The assimilation policies and removal of children have created ongoing issues for contemporary Aboriginal communities which have to deal with the cultural divergence that is the result of some Aboriginal people being raised in non-Aboriginal families or institutions.

The place has potential to yield information that will contribute to an understanding of the cultural or natural history of New South Wales.

The former Kinchela Aboriginal Boys' Training Home buildings provide evidence of the conditions experienced in the children's homes from 1924 until the 1970s. The original buildings together with descriptions of their former use, provide an insight into the domestic routine and the life of the home and methods used in raising Aboriginal wards of the State. Many of the oral histories of former residents describe the routine at the Home.
The use of the former Home buildings reflects the early 20th century practice of placing Wards of the State in dormitories, divided by age.

The place possesses uncommon, rare or endangered aspects of the cultural or natural history of New South Wales.

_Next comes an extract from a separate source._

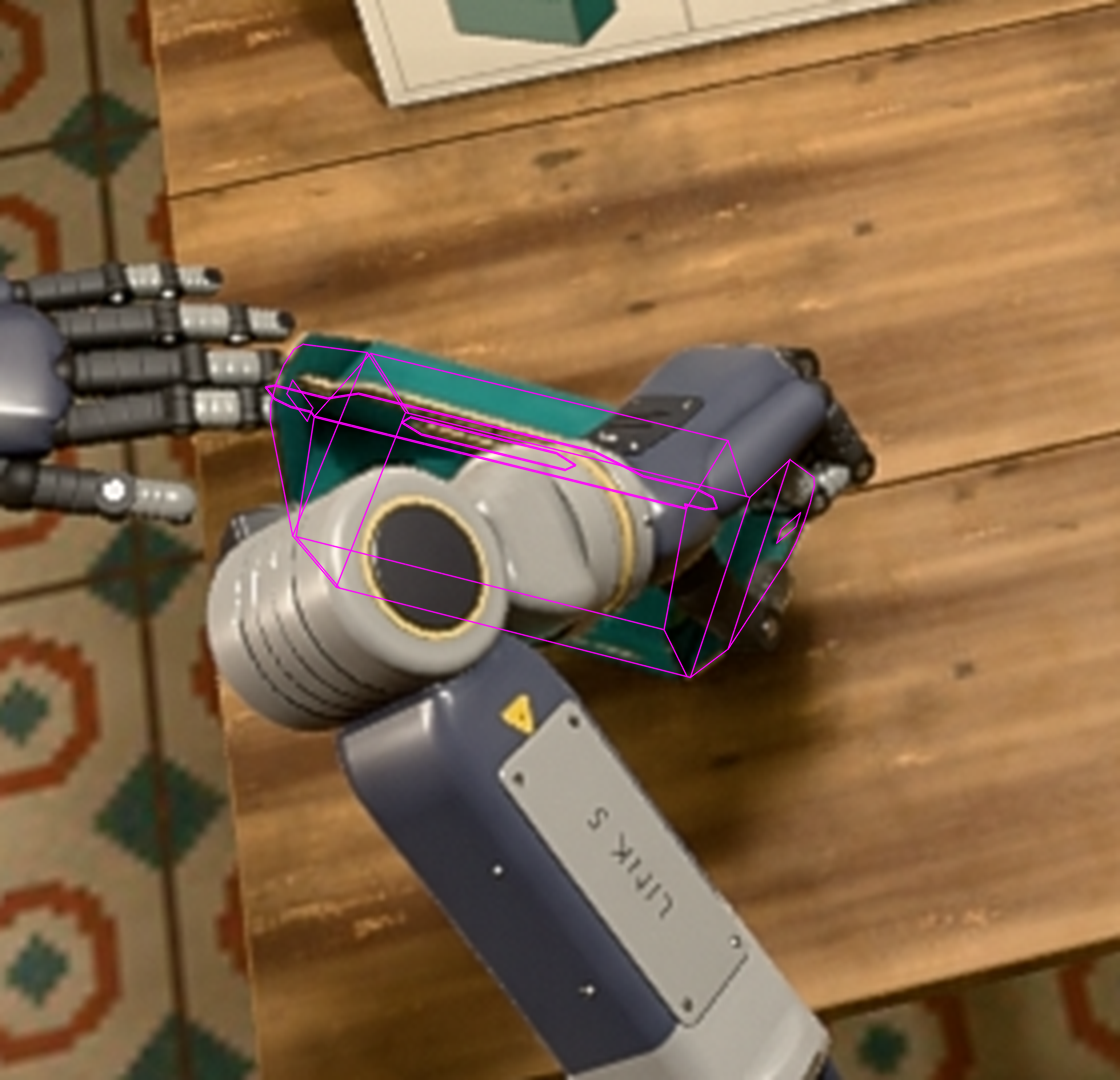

The Kinchela Aboriginal Boys' Training Home is the only surviving Aboriginal boys' training home in NSW. It was the longest surviving Aboriginal training facility for boys. The place has rarity as the only surviving built evidence of the assimilation policies which dictated that Aboriginal boys be institutionalised and trained as labourers in NSW.

The place is important in demonstrating the principal characteristics of a class of cultural or natural places/environments in New South Wales.

The former Home is representative of the systemic historic government practice of assimilation of Aboriginal people during the 20th century.

===International significance===
The site was recognised in 2022 by the World Monuments Watch.